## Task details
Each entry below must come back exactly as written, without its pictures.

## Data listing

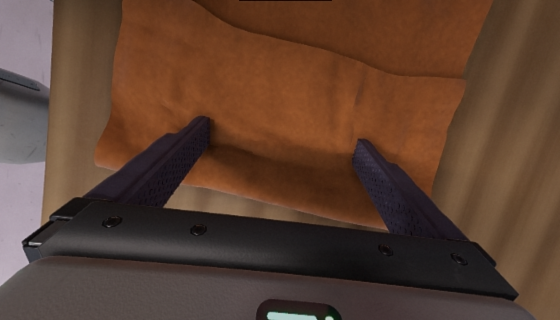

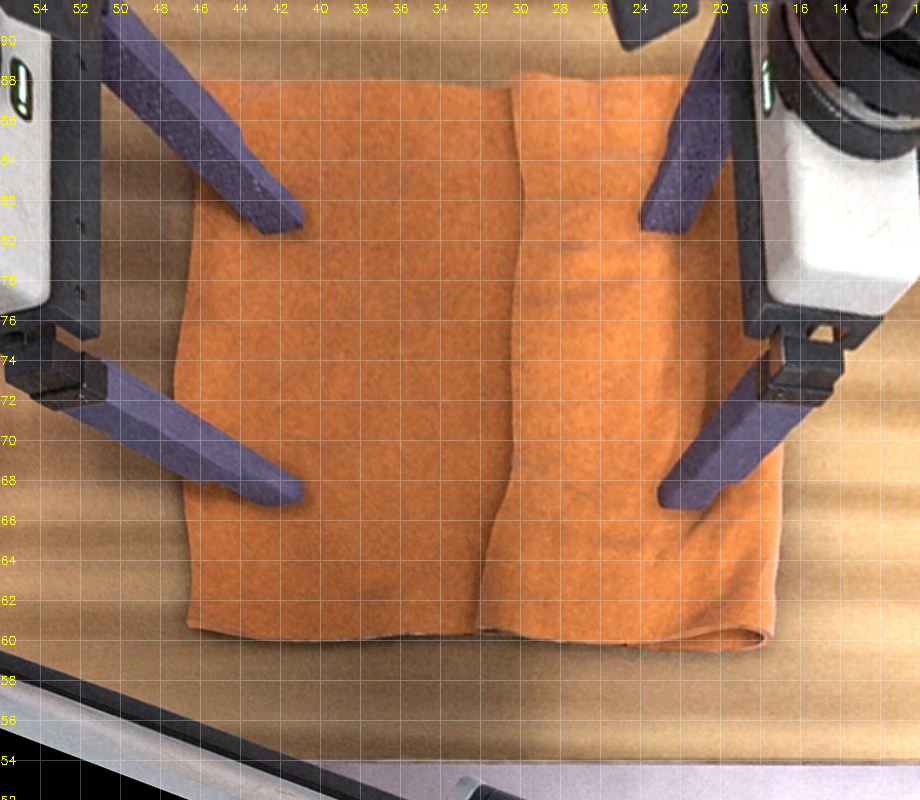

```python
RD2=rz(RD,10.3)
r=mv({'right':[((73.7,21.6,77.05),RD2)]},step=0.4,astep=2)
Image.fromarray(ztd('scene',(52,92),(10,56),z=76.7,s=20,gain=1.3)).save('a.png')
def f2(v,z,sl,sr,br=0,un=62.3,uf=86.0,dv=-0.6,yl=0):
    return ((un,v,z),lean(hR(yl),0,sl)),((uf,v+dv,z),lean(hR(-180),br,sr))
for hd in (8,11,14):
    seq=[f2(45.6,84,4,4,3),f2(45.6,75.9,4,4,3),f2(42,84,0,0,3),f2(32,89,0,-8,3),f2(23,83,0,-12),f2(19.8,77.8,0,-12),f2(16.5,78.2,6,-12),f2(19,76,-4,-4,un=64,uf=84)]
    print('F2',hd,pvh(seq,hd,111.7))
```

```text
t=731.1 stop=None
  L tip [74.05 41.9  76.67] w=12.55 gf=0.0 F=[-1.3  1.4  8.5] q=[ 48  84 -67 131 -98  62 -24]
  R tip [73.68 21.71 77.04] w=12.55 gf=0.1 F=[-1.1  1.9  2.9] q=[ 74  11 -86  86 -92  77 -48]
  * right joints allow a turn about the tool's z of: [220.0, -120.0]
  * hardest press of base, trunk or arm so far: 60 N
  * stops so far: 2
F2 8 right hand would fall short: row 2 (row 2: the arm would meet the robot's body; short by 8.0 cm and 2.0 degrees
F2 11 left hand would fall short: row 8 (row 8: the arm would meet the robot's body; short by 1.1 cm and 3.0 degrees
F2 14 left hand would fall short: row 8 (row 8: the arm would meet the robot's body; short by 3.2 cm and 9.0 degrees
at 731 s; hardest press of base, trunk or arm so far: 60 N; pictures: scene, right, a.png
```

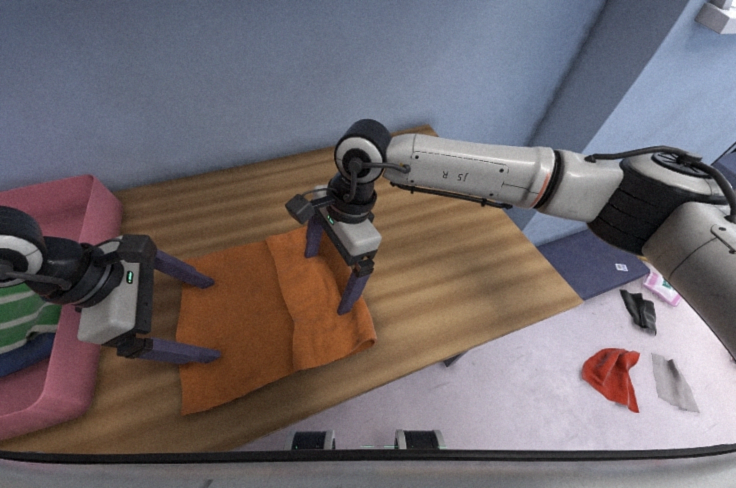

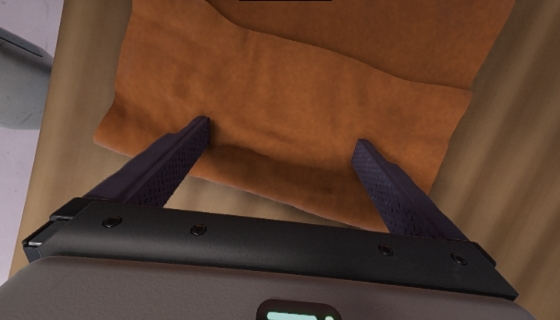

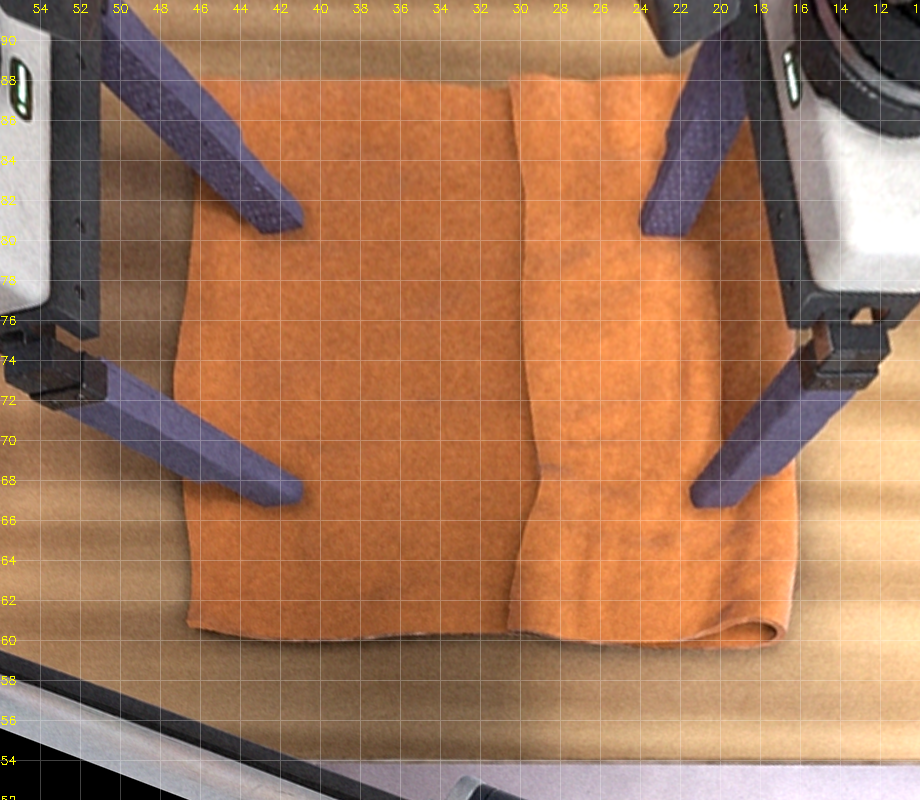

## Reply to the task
```python
RD2=rz(RD,10.3)
r=mv({'right':[((73.7,21.6,77.05),RD2)]},step=0.4,astep=2)
Image.fromarray(ztd('scene',(52,92),(10,56),z=76.7,s=20,gain=1.3)).save('a.png')
def f2(v,z,sl,sr,br=0,un=62.3,uf=86.0,dv=-0.6,yl=0):
    return ((un,v,z),lean(hR(yl),0,sl)),((uf,v+dv,z),lean(hR(-180),br,sr))
for hd in (8,11,14):
    seq=[f2(45.6,84,4,4,3),f2(45.6,75.9,4,4,3),f2(42,84,0,0,3),f2(32,89,0,-8,3),f2(23,83,0,-12),f2(19.8,77.8,0,-12),f2(16.5,78.2,6,-12),f2(19,76,-4,-4,un=64,uf=84)]
    print('F2',hd,pvh(seq,hd,111.7))
```

```text
t=731.1 stop=None
  L tip [74.05 41.9  76.67] w=12.55 gf=0.0 F=[-1.3  1.4  8.5] q=[ 48  84 -67 131 -98  62 -24]
  R tip [73.68 21.71 77.04] w=12.55 gf=0.1 F=[-1.1  1.9  2.9] q=[ 74  11 -86  86 -92  77 -48]
  * right joints allow a turn about the tool's z of: [220.0, -120.0]
  * hardest press of base, trunk or arm so far: 60 N
  * stops so far: 2
F2 8 right hand would fall short: row 2 (row 2: the arm would meet the robot's body; short by 8.0 cm and 2.0 degrees
F2 11 left hand would fall short: row 8 (row 8: the arm would meet the robot's body; short by 1.1 cm and 3.0 degrees
F2 14 left hand would fall short: row 8 (row 8: the arm would meet the robot's body; short by 3.2 cm and 9.0 degrees
at 731 s; hardest press of base, trunk or arm so far: 60 N; pictures: scene, right, a.png
```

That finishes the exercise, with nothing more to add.